Composer Benjamin Britten never used the word ‘gay’ of
himself, because, he said, it’s not a gay position to be in. For most of his
life his relationship with Peter Pears was illegal; he wore insults
continually; he was aware of shadows of ruin, blackmail, murder, suicide. Not
so gay.
‘Preserve
me from the violent man,’ says the Psalmist of the Jews. The murder of fifty
individuals at the gay nightclub Pulse — their individual deaths — is part of
the history of terrorism not least by violent religion’s ability to cloak
crimes, and indeed the dregs of religion, both Christian and Muslim, have
rejoiced. And America’s
infamous availability of military weapons to the unstable is the direct cause.
But those who died at Pulse were murdered because they were there, in that
specific, gay place, within a straight culture drenched in intolerance and
self-congratulation.
The
Psalmist sees the wicked, bending the bow, arrow on string, ready to shoot.

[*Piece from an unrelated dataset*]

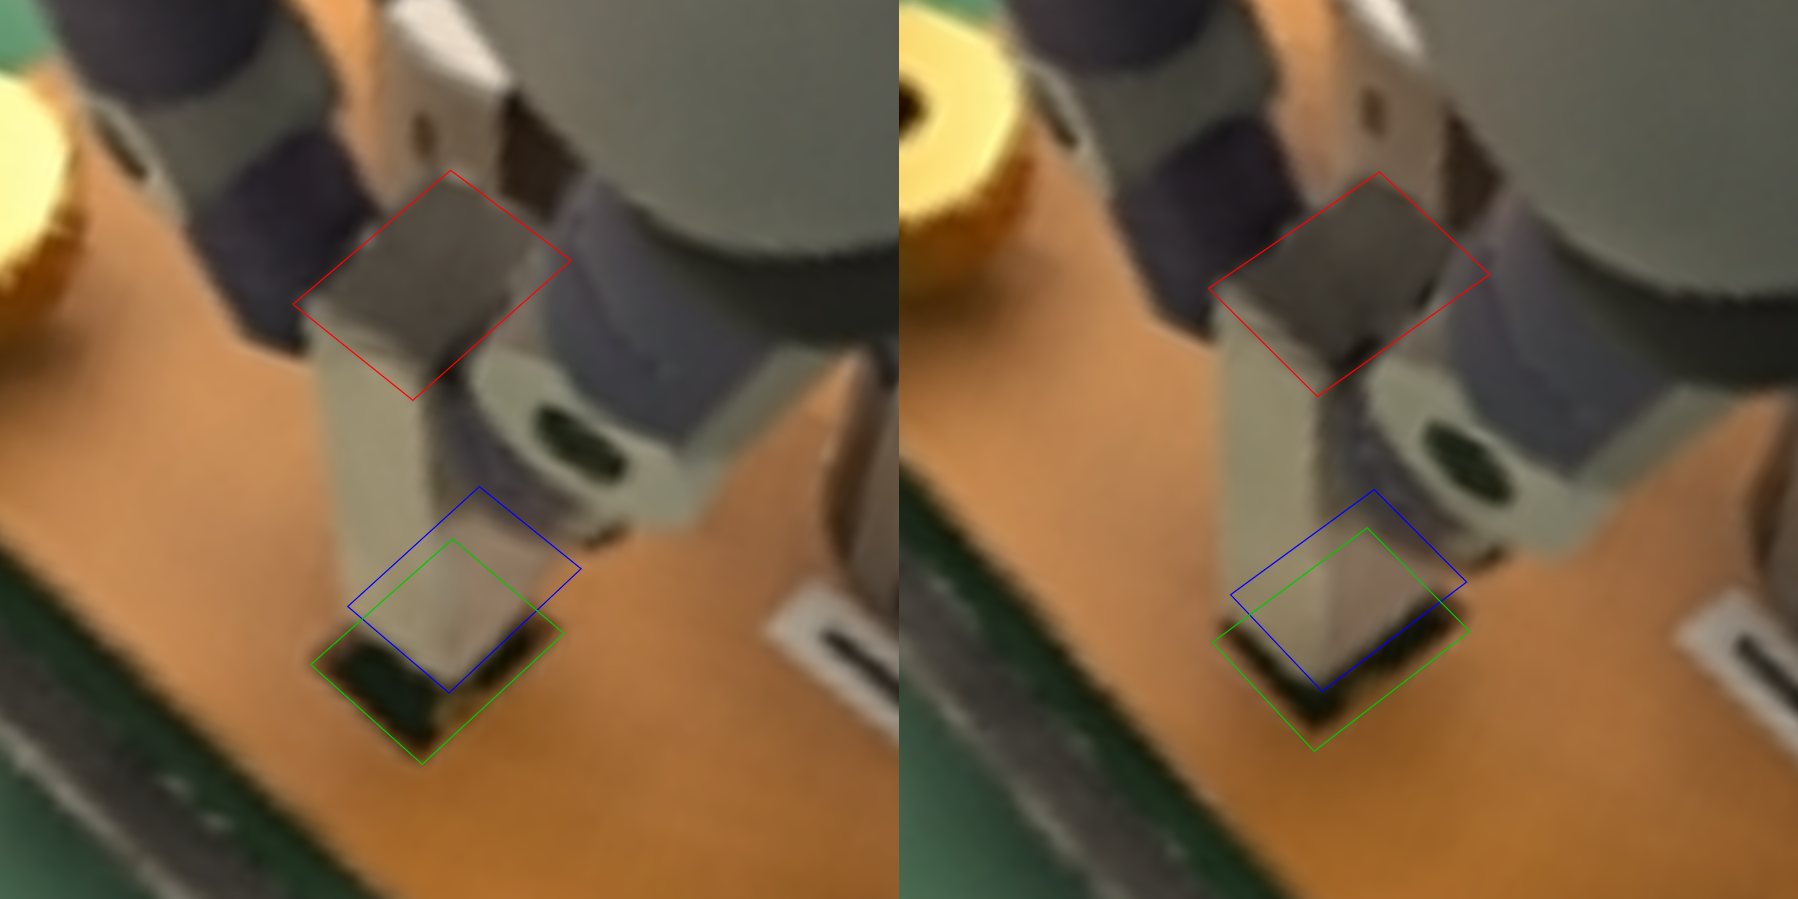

‘Deliver me, O God, out of the hand of the wicked.’ The Psalms never mince
words. The wicked are the wicked; the violent man is to be feared.
Good heart
may be taken in the outpouring of grief across the globe, Tel Aviv’s rainbow
lights of solidarity, the Muslim Mayor of London
in vigil, displays of lights, prayers, ribbons, memes, blogs. Inconceivable in
Benjamin Britten’s time.
It’s not
over. Culture is us. I want an apology from hierophants and churches. At the
highest level. Lord, let me live so long to see it.